Happy New Year 2010!
MD and I wish all of you a most prosperous and healthful New Year!
We’ve had a great time with family and friends over the holidays, but now it’s time to get back into the swing of things. We ended the year last night with a great dinner for friends. MD went all out on one of her mega dinners, which, of course, included foie gras, her all-time favorite food. (That’s my serving of foie gras pictured on the left. The little jelly-like stuff is a pomegranate pepper jelly that was out of this world and well worth the four or five carbs.) We had a terrific time ringing out the old year and ringing in the new. I, myself, could have done with a few fewer glasses of wine and the champagne we drank to toast in the new year.
MD’s menu for our New Year’s Eve feast:
- Roasted red pepper soup
- Foie gras (cooked sous vide)
- Duck breast (cooked sous vide) with cabernet cherry reduction
- Golden beets
- Fresh herb salad with vinaigrette
- Epoisses (a soft French cheese)
- Poached pears (cooked sous vide) with pomegranate reduction and heavy cream
Various wines for the different courses and champagne at midnight.
I’ve just now barely recovered.
Everyone is busily making resolutions for the new year, and I suspect that in many cases the list includes weight loss. In cruising through the web today while regaining my sobriety, I came across a number of posts offering to help by giving weight loss recommendations. As a weight-loss method, it seems this year that caloric restriction is all the vogue. Most of the articles I read had a sort of smarmy condescending nature to them, as in, hey, guys, it’s really, really simple to lost weight. All you have to do is just cut your calories and you’ll lose. It’s not difficult. Just do it.
One particular article on losing weight that was representative of most was in Wired Wiki How-To. By his tone, it’s pretty obvious that the author of this article figures he’s found the holy grail of weight loss. It’s easy and fast and foolproof.
What does he recommend?
First, you decide how much you want to lose and how long you want to diet. You then multiply the amount (in pounds) you want to lose times 3,500 (the number of calories in a pound of fat). Take this number and divide it by the number of days you plan on dieting, and you’ve got the number of calories you’ve got to cut back by to lose the weight you want to lose.

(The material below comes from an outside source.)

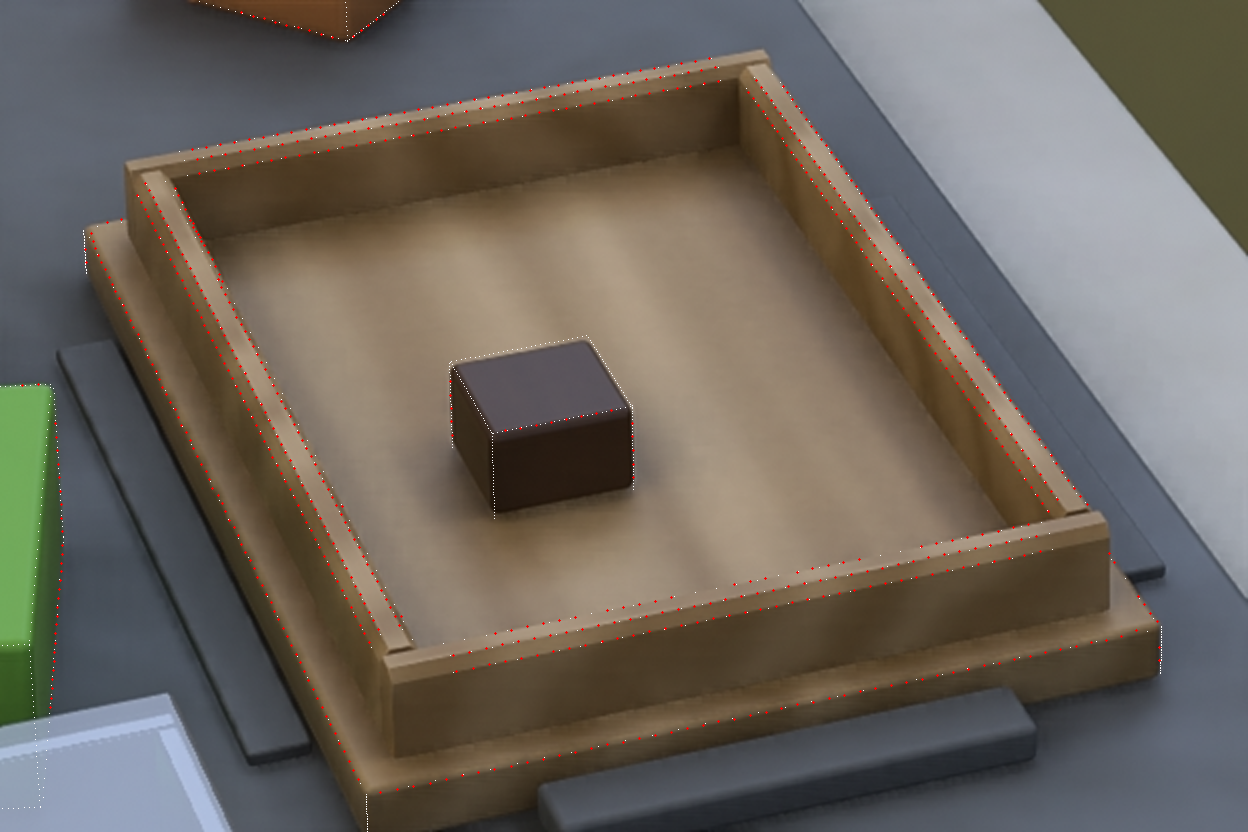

The article even gives an example to show how it works. Let’s say you need to lose 10 pounds and you’re willing to spend two months dieting to lose the weight. You multiply 10 times 3,500, which gives you 35,000 calories you need to get rid of. Divide this 35,000 by 60, and you find you need to reduce your intake by 583 calories per day, and, Voila!, your ten extra pounds will be gone at the end of the month. What could be easier? Why didn’t I think of that?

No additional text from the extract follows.